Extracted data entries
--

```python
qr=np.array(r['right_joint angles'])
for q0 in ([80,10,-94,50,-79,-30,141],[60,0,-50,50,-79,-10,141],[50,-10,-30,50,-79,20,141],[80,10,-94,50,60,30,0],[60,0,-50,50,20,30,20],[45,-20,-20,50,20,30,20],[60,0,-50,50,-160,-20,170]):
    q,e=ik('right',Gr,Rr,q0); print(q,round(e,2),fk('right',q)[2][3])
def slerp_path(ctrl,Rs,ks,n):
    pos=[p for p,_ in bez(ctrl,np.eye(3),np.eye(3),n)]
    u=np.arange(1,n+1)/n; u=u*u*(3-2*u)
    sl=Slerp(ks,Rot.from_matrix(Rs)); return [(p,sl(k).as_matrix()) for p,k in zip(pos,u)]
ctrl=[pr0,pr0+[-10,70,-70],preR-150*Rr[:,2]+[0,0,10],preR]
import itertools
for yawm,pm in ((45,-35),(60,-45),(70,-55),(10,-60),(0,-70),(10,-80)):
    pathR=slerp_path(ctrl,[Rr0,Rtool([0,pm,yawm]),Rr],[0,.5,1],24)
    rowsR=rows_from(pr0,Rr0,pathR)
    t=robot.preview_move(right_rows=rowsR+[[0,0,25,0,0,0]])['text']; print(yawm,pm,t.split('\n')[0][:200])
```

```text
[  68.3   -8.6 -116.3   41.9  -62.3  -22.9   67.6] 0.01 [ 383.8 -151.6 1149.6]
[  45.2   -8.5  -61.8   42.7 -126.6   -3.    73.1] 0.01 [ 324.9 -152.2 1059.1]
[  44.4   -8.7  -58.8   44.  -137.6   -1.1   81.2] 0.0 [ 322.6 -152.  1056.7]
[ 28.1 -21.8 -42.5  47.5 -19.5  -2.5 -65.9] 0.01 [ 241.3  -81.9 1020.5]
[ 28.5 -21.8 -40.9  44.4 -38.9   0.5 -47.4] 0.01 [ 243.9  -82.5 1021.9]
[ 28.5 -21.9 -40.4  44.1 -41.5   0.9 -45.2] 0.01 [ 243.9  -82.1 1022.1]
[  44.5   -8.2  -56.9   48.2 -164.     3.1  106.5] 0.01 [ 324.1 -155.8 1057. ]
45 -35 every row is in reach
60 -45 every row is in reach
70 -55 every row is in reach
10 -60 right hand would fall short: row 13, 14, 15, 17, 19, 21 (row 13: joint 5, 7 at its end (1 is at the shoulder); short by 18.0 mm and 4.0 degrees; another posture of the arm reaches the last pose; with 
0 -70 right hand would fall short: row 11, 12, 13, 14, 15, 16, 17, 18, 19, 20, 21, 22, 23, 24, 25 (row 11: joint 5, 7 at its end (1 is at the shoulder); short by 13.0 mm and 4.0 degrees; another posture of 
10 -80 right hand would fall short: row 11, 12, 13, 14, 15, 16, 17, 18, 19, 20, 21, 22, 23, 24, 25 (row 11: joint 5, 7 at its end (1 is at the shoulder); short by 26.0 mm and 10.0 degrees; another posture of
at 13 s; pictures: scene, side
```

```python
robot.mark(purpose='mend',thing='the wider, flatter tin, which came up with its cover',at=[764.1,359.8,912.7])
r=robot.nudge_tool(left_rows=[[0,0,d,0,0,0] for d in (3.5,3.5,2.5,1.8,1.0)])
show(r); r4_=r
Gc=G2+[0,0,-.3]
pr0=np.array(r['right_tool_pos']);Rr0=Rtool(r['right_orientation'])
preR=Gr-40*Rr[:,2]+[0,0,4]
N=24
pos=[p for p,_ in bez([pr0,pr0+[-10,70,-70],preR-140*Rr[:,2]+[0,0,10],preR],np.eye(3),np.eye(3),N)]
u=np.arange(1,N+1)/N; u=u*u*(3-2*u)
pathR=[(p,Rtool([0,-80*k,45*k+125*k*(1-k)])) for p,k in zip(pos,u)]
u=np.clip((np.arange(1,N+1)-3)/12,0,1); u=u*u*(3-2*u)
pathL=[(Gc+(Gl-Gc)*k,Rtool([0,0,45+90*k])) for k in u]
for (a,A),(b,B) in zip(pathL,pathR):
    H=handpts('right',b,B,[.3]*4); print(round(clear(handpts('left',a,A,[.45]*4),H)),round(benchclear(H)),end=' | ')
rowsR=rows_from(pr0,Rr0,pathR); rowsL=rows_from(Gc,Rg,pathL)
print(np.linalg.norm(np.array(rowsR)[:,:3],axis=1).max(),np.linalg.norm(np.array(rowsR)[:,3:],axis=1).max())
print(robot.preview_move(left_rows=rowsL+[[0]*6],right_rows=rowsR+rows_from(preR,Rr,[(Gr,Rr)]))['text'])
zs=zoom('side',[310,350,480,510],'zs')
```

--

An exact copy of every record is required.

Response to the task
```python
qr=np.array(r['right_joint angles'])
for q0 in ([80,10,-94,50,-79,-30,141],[60,0,-50,50,-79,-10,141],[50,-10,-30,50,-79,20,141],[80,10,-94,50,60,30,0],[60,0,-50,50,20,30,20],[45,-20,-20,50,20,30,20],[60,0,-50,50,-160,-20,170]):
    q,e=ik('right',Gr,Rr,q0); print(q,round(e,2),fk('right',q)[2][3])
def slerp_path(ctrl,Rs,ks,n):
    pos=[p for p,_ in bez(ctrl,np.eye(3),np.eye(3),n)]
    u=np.arange(1,n+1)/n; u=u*u*(3-2*u)
    sl=Slerp(ks,Rot.from_matrix(Rs)); return [(p,sl(k).as_matrix()) for p,k in zip(pos,u)]
ctrl=[pr0,pr0+[-10,70,-70],preR-150*Rr[:,2]+[0,0,10],preR]
import itertools
for yawm,pm in ((45,-35),(60,-45),(70,-55),(10,-60),(0,-70),(10,-80)):
    pathR=slerp_path(ctrl,[Rr0,Rtool([0,pm,yawm]),Rr],[0,.5,1],24)
    rowsR=rows_from(pr0,Rr0,pathR)
    t=robot.preview_move(right_rows=rowsR+[[0,0,25,0,0,0]])['text']; print(yawm,pm,t.split('\n')[0][:200])
```

```text
[  68.3   -8.6 -116.3   41.9  -62.3  -22.9   67.6] 0.01 [ 383.8 -151.6 1149.6]
[  45.2   -8.5  -61.8   42.7 -126.6   -3.    73.1] 0.01 [ 324.9 -152.2 1059.1]
[  44.4   -8.7  -58.8   44.  -137.6   -1.1   81.2] 0.0 [ 322.6 -152.  1056.7]
[ 28.1 -21.8 -42.5  47.5 -19.5  -2.5 -65.9] 0.01 [ 241.3  -81.9 1020.5]
[ 28.5 -21.8 -40.9  44.4 -38.9   0.5 -47.4] 0.01 [ 243.9  -82.5 1021.9]
[ 28.5 -21.9 -40.4  44.1 -41.5   0.9 -45.2] 0.01 [ 243.9  -82.1 1022.1]
[  44.5   -8.2  -56.9   48.2 -164.     3.1  106.5] 0.01 [ 324.1 -155.8 1057. ]
45 -35 every row is in reach
60 -45 every row is in reach
70 -55 every row is in reach
10 -60 right hand would fall short: row 13, 14, 15, 17, 19, 21 (row 13: joint 5, 7 at its end (1 is at the shoulder); short by 18.0 mm and 4.0 degrees; another posture of the arm reaches the last pose; with 
0 -70 right hand would fall short: row 11, 12, 13, 14, 15, 16, 17, 18, 19, 20, 21, 22, 23, 24, 25 (row 11: joint 5, 7 at its end (1 is at the shoulder); short by 13.0 mm and 4.0 degrees; another posture of 
10 -80 right hand would fall short: row 11, 12, 13, 14, 15, 16, 17, 18, 19, 20, 21, 22, 23, 24, 25 (row 11: joint 5, 7 at its end (1 is at the shoulder); short by 26.0 mm and 10.0 degrees; another posture of
at 13 s; pictures: scene, side
```

```python
robot.mark(purpose='mend',thing='the wider, flatter tin, which came up with its cover',at=[764.1,359.8,912.7])
r=robot.nudge_tool(left_rows=[[0,0,d,0,0,0] for d in (3.5,3.5,2.5,1.8,1.0)])
show(r); r4_=r
Gc=G2+[0,0,-.3]
pr0=np.array(r['right_tool_pos']);Rr0=Rtool(r['right_orientation'])
preR=Gr-40*Rr[:,2]+[0,0,4]
N=24
pos=[p for p,_ in bez([pr0,pr0+[-10,70,-70],preR-140*Rr[:,2]+[0,0,10],preR],np.eye(3),np.eye(3),N)]
u=np.arange(1,N+1)/N; u=u*u*(3-2*u)
pathR=[(p,Rtool([0,-80*k,45*k+125*k*(1-k)])) for p,k in zip(pos,u)]
u=np.clip((np.arange(1,N+1)-3)/12,0,1); u=u*u*(3-2*u)
pathL=[(Gc+(Gl-Gc)*k,Rtool([0,0,45+90*k])) for k in u]
for (a,A),(b,B) in zip(pathL,pathR):
    H=handpts('right',b,B,[.3]*4); print(round(clear(handpts('left',a,A,[.45]*4),H)),round(benchclear(H)),end=' | ')
rowsR=rows_from(pr0,Rr0,pathR); rowsL=rows_from(Gc,Rg,pathL)
print(np.linalg.norm(np.array(rowsR)[:,:3],axis=1).max(),np.linalg.norm(np.array(rowsR)[:,3:],axis=1).max())
print(robot.preview_move(left_rows=rowsL+[[0]*6],right_rows=rowsR+rows_from(preR,Rr,[(Gr,Rr)]))['text'])
zs=zoom('side',[310,350,480,510],'zs')
```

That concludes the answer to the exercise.